Allora, rinunciamo? Proprio perché la pace di Gesù è così difficile da creare richiede l’impegno forte e continuo in chi la accetta come suo dono. D’altra parte, se è vero che la storia è una sequenza di guerre, è altrettanto vero che il genere umano non si è autodistrutto perché non sono mai mancati coloro che si sono schierati dalla parte della pace, ascoltando la nostalgia di pace che il Creatore ha messo nel cuore delle creature. Abramo, il simbolo della fede, rinunciò ai pascoli migliori per restare in pace con Lot (Gn 13,8-11).

È vero che è un’utopia pensare che tutta la terra arriverà a vivere in pace, ma la fede cristiana non è un’utopia. Altrimenti come si poteva credere (e come si può credere) alla risurrezione di Gesù e alla risurrezione della carne?
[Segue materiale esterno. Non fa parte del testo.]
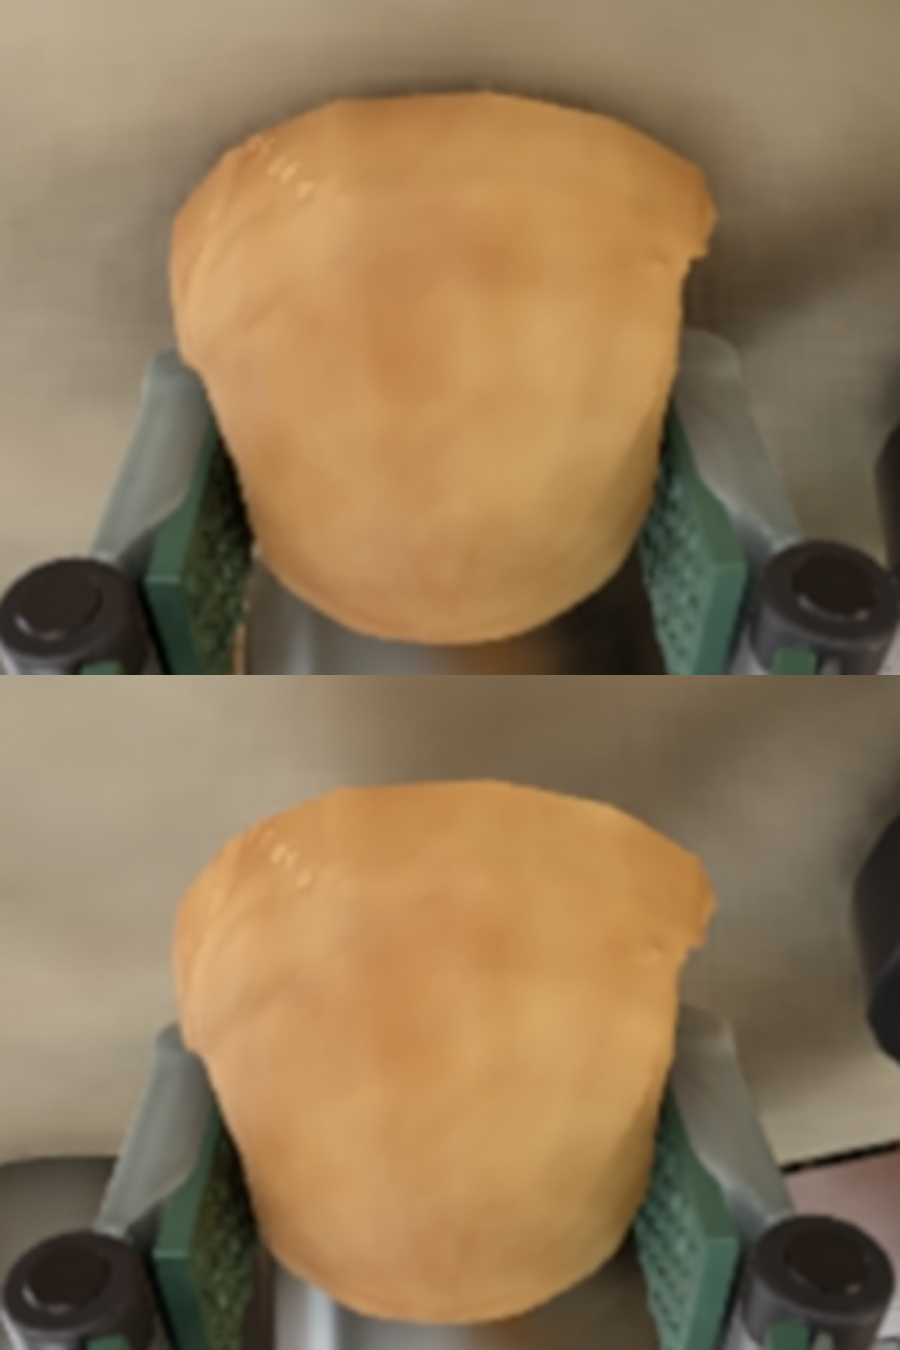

Ma noi gente semplice cosa possiamo fare? Certamente non è nelle nostre possibilità creare la pace nell’intero mondo, ma nel nostro piccolo mondo sì. E non è poco. A chi le chiedeva come promuovere la pace nel mondo Madre Teresa di Calcutta rispondeva: «Cosa puoi fare per promuovere la pace nel mondo? Vai a casa e ama la tua famiglia». Questo lo possiamo fare e possiamo fare anche molto di più. Anche nel condominio. Anche nel posto di lavoro. Anche in parrocchia.